J’ai un disque, chez moi, de mon père et de son meilleur ami, qui est décédé maintenant, en train de chanter cette chanson. J’ai la version de Luis Mariano aussi. Je ne peux pas dire que je l’écoute souvent. Mais quand je l’écoute, vraiment, je suis ému.
ADDENDUM/ Allez au théâtre La Bruyère, ça dure jusqu’à fin avril, Pour l’amour de Gérard Philippe. Allez voir Emma, que j’aime infiniment, allez voir Raphaël, Sophie Artur, Bernard Alane, Romain Apelbaum. Allez voir ces très bons comédiens.
Bah, j’ai mois de 30 ans, et je connais Luis Mariano aussi : pour moi, c’est les cassettes que mon grand-père passait dans sa BX.
Et mon père, qui écoutait Van Halen à 20 ans, quand il en a eu 40, m’a fait apprendre tout Trenet par coeur. Je crois que je comprends un peu.
Je me souviens qu’une vieille cassette de Luis Mariano traîne toujours dans le vieux buffet de la maison de vacances. C’est François Kersaudy, mon historien de parrain qui me l’avait achetée quand j’étais petite pour me faire connaître cette musique qu’il adorait. Un spécialiste de Churchill et de Luis Mariano… Donc je connais. Et j’ai plus de 30 ans, oui, mais moins de 40 pour un certain temps encore.
Hâte d’être assise dans la salle où se jouera votre opérette. T’embrasse.
Mon diasto,
je dois etre l un des rares garçon à t ecrire, mais que veux tu, moi aussi je t aime… on ne se refait pas !
juste ce petit message, sur le theme de Luis Mariano, (que j ai rencontré étant jeune et m en souviens plus.. pffff),
Merci de cette belle pensée pour mon très cher père…
je devore tes mots, tes phrases… et j adore toujours autant !
bon ! j aurais pleins de choses encore à te dire.. mais l appel de ma gourmandise de te lire est la plus forte.. j y retourne…
A très vite autour d un verre, pour se raconter…

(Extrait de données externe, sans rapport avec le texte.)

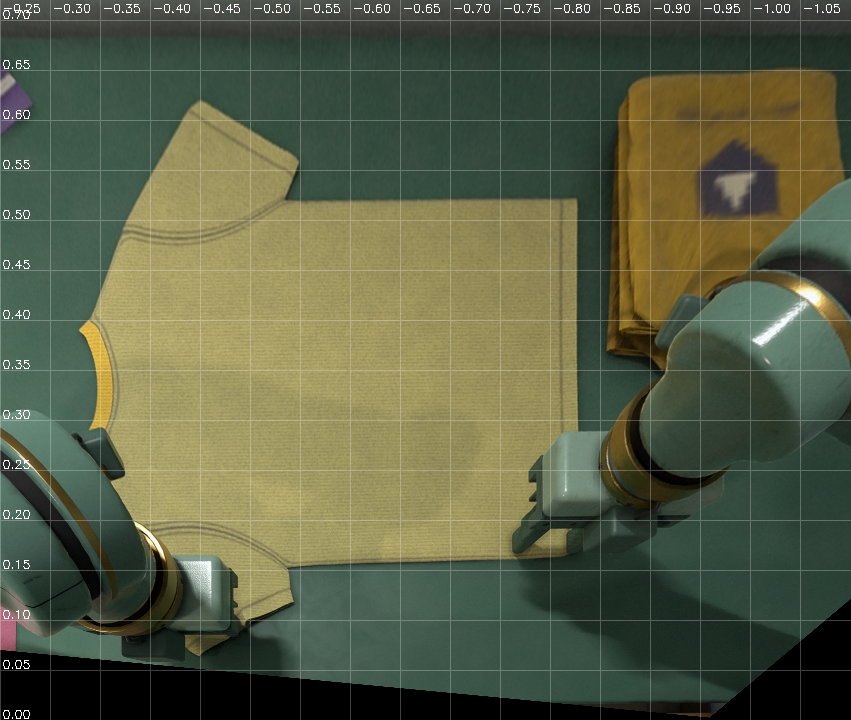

Merci de m avoir fais partager des moments de ta vie et de m avoir fais confiance dans tes projets …(c’est du français ca?…. )
Tendrement d Avignon..
L’enfance à des gouts, des musiques, des couleurs, et des senteurs. Moi, dans la 504 paternel j’écoutais en boucle « petite fleur »de Sydney Bechet et « mon vieux » Daniel Guichard, mélange atypique que m’imposaient mes parents mais maintenant à leur écoute j’ai toujours huit ans, des mi- bas en laine jaune jusqu’aux genoux et une jupe à carreaux…

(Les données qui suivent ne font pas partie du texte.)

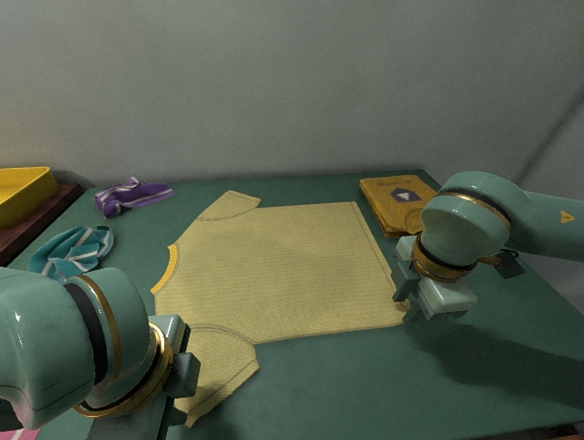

Mariano ok et je me suis laissée dire aussi Joe Dassin ….
17/05/ 00 heure 01
j’aime beaucoup ce que vous avez écrit.
Par ces temps où l’homophobie occupe l’espace médiatique alors que ce devrait être le contraire, où le maire d’Arcangues refuse avec ses adjoints de marier des couples même sexe, ça fait du bien.
Je ne sais pas si vous avez réussi à faire votre spectacle, je l’espère.
Amicalement
Marie Christine
PS : j’ai aussi plus e 40 ans, j’admire Mariano depuis toujours et je me contrefous de ses préférences sexuelles !

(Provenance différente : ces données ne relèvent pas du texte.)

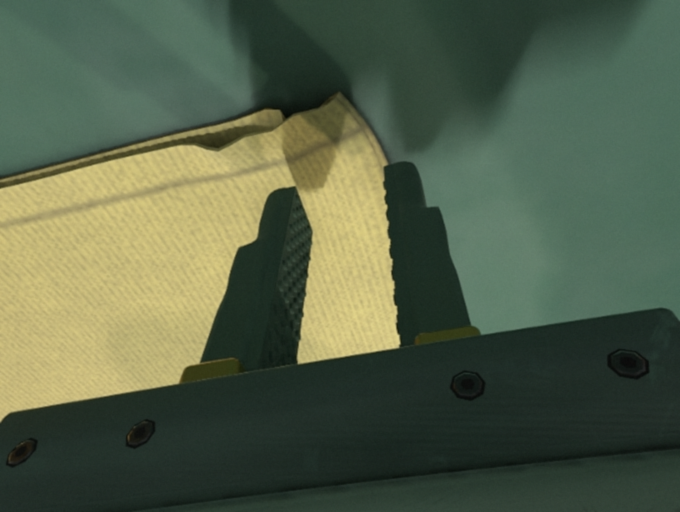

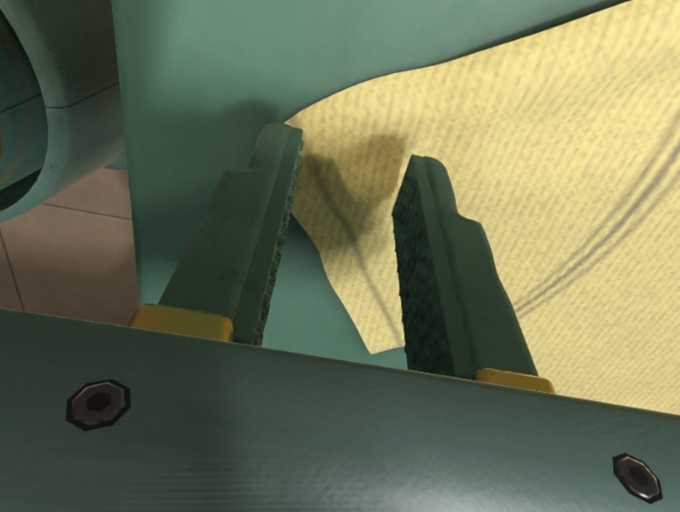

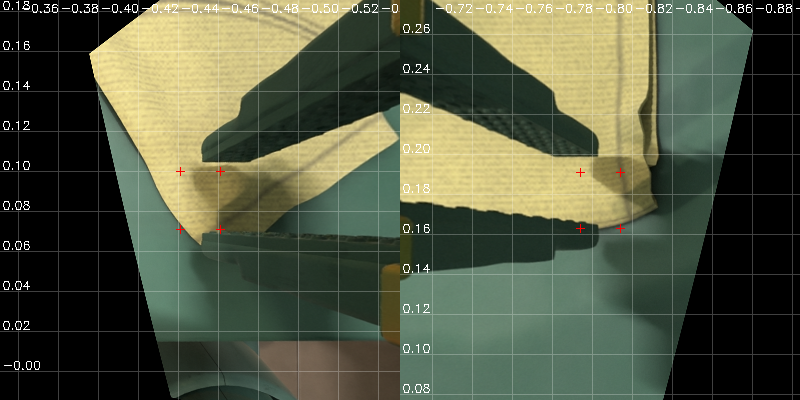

Depuis que je suis enfant j’ai toujours admiré le talent de Luis Mariano à la tessiture exceptionnelle, j’ai soixante dix ans et je ne cesse de l’écouter, c’est un soleil tant il rayonne…. Je ne l’ai jamais vu sur scène, à mon grand regret.
Je trouve que faire allusion après sa mort à de prétendues préférences sexuelles est d’une grande lâcheté, nul ne peut en apporter la preuve ! Jalousie envers cet être exceptionnel de talent, de bonté. Il n’y a que des personnes médiocres pour nuire ainsi à la mémoire d’un homme reconnu pour ses immenses qualités humaines !
Je pense au contraire qu’il aimait les femmes…et qu’il a dû souffrir de n’avoir pu fonder une famille avec celle qu’il a toujours aimée…Certaines admiratrices déchaînées, sans aucun contrôle, devaient aussi lui faire peur et donner des femmes une vilaine image.
Luis Mariano est le chanteur préféré de ma famille, et ma famille est grande. Cependant, j’ai découvert L. Mariano il y a peu, grâce à ma grand-mère qui avait pratiquement gardé tous ses 33 tours. Sa voix m’a tout de suite conquise. J’aime les chanteurs à voix, comme Pavarotti, pour ne citer que lui. On me dit que je suis ringarde pour une femme de 30 ans. Je m’en moque! Quant à l’homosexualité de Mariano, il y a connu 3 femmes : Marie-Pilar qui n’a pas voulu de lui, Martine Carol, amour déçu? et Carmen Sevilla qui l’a repoussé aussi. Alors s’il s’est tourné vers les hommes, c’est bien la faute des femmes!